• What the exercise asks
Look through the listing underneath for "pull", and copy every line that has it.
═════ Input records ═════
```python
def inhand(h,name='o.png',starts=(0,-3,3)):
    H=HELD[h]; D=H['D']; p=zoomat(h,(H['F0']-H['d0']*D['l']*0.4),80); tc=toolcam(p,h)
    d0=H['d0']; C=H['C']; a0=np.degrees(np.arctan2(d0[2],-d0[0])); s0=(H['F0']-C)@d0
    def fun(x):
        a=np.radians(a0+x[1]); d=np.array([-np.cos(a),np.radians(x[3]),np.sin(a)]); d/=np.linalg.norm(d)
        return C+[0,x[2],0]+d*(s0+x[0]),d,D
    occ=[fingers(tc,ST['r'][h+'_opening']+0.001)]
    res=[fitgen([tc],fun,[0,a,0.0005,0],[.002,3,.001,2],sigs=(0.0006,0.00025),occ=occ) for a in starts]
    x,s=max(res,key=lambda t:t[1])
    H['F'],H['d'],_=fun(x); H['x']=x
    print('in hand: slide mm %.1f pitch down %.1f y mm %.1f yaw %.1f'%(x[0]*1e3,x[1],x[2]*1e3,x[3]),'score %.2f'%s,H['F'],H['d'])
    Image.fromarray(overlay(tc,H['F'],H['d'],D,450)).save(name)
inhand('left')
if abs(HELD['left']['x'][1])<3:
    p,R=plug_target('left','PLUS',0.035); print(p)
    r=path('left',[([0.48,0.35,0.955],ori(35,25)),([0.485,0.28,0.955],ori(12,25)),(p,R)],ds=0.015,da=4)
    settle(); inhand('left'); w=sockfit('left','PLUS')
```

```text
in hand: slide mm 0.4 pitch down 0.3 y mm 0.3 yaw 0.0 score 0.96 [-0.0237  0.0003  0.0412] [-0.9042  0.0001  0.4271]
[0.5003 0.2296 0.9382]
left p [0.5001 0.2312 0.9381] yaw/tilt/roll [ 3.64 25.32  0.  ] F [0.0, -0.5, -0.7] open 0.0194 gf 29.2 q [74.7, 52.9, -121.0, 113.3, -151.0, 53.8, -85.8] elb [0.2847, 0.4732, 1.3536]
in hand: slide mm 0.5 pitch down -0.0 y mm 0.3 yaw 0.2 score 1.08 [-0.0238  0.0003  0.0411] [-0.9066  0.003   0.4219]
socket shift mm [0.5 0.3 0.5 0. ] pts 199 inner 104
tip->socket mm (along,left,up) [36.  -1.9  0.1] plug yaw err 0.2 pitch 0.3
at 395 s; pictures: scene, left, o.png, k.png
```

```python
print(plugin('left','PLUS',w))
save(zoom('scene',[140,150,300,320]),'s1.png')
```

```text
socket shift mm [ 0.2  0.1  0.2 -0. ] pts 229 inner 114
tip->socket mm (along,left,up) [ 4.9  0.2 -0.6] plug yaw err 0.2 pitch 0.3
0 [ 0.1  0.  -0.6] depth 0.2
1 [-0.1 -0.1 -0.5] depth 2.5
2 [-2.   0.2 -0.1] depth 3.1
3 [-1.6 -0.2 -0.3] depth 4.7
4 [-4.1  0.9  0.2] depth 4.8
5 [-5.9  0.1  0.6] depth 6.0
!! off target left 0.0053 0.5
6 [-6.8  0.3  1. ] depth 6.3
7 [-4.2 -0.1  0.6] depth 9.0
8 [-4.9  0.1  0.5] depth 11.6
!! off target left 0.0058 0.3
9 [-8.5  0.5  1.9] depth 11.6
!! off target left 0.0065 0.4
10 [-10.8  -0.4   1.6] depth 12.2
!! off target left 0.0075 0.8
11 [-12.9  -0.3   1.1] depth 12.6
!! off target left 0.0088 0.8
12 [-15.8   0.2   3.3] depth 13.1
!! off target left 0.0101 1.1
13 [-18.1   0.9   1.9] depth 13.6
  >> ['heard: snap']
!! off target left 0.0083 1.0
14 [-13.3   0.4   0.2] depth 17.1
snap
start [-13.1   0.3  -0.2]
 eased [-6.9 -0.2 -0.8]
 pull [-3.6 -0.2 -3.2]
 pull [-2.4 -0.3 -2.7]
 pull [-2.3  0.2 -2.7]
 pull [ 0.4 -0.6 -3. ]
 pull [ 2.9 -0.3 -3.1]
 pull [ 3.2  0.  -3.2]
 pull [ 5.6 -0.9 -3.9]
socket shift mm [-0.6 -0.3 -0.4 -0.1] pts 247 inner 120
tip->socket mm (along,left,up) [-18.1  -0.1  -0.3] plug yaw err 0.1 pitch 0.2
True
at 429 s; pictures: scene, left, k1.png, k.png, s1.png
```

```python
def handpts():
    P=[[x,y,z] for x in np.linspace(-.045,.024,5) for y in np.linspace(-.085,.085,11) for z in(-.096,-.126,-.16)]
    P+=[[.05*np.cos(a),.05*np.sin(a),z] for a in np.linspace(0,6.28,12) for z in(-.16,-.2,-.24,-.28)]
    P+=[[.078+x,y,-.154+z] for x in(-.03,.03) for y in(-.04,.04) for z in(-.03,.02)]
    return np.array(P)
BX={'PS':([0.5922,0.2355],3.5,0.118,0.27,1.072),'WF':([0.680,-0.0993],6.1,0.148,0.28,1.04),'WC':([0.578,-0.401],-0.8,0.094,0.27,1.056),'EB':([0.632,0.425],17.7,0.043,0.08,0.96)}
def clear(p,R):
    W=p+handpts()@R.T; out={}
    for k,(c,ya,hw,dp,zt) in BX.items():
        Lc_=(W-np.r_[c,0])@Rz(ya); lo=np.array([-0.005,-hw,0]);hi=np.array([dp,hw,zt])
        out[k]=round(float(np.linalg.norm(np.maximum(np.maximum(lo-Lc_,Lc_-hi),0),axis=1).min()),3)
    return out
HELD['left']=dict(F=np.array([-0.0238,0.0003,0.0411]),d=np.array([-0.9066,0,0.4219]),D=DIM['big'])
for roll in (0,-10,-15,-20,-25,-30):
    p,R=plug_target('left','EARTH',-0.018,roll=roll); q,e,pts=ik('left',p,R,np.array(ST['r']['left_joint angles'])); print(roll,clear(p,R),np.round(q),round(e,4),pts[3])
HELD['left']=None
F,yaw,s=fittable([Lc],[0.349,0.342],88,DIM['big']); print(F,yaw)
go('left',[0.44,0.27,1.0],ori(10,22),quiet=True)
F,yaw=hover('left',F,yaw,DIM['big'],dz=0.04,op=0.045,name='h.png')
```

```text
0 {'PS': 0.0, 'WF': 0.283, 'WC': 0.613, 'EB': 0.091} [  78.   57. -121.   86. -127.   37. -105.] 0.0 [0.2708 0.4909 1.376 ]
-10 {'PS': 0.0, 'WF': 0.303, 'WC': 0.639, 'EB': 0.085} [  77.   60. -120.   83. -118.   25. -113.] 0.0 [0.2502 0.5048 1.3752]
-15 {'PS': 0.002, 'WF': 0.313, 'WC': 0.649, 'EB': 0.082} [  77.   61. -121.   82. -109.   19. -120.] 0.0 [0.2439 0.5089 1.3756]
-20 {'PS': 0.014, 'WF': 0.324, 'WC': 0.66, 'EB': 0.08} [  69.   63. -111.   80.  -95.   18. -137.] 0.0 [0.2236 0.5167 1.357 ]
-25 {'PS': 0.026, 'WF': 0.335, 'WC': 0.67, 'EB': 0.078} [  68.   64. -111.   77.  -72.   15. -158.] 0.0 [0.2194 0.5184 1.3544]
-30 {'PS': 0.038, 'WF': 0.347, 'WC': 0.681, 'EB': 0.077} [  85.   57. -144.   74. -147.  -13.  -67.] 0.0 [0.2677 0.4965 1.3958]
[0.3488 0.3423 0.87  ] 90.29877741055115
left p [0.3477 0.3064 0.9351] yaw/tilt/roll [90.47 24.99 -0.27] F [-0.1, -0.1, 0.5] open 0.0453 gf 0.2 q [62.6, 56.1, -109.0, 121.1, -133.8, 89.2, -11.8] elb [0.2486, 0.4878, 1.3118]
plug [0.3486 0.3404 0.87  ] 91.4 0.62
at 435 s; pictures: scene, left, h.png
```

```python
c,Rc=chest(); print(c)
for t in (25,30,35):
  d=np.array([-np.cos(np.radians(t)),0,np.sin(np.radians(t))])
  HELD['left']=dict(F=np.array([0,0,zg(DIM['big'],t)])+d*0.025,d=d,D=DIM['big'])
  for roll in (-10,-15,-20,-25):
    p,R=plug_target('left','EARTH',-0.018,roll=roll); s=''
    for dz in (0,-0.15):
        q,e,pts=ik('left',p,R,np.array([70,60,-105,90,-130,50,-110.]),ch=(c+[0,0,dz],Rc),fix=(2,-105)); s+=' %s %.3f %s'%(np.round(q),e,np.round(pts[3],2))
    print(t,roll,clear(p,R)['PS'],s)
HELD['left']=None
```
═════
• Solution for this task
 pull [-3.6 -0.2 -3.2]
 pull [-2.4 -0.3 -2.7]
 pull [-2.3  0.2 -2.7]
 pull [ 0.4 -0.6 -3. ]
 pull [ 2.9 -0.3 -3.1]
 pull [ 3.2  0.  -3.2]
 pull [ 5.6 -0.9 -3.9]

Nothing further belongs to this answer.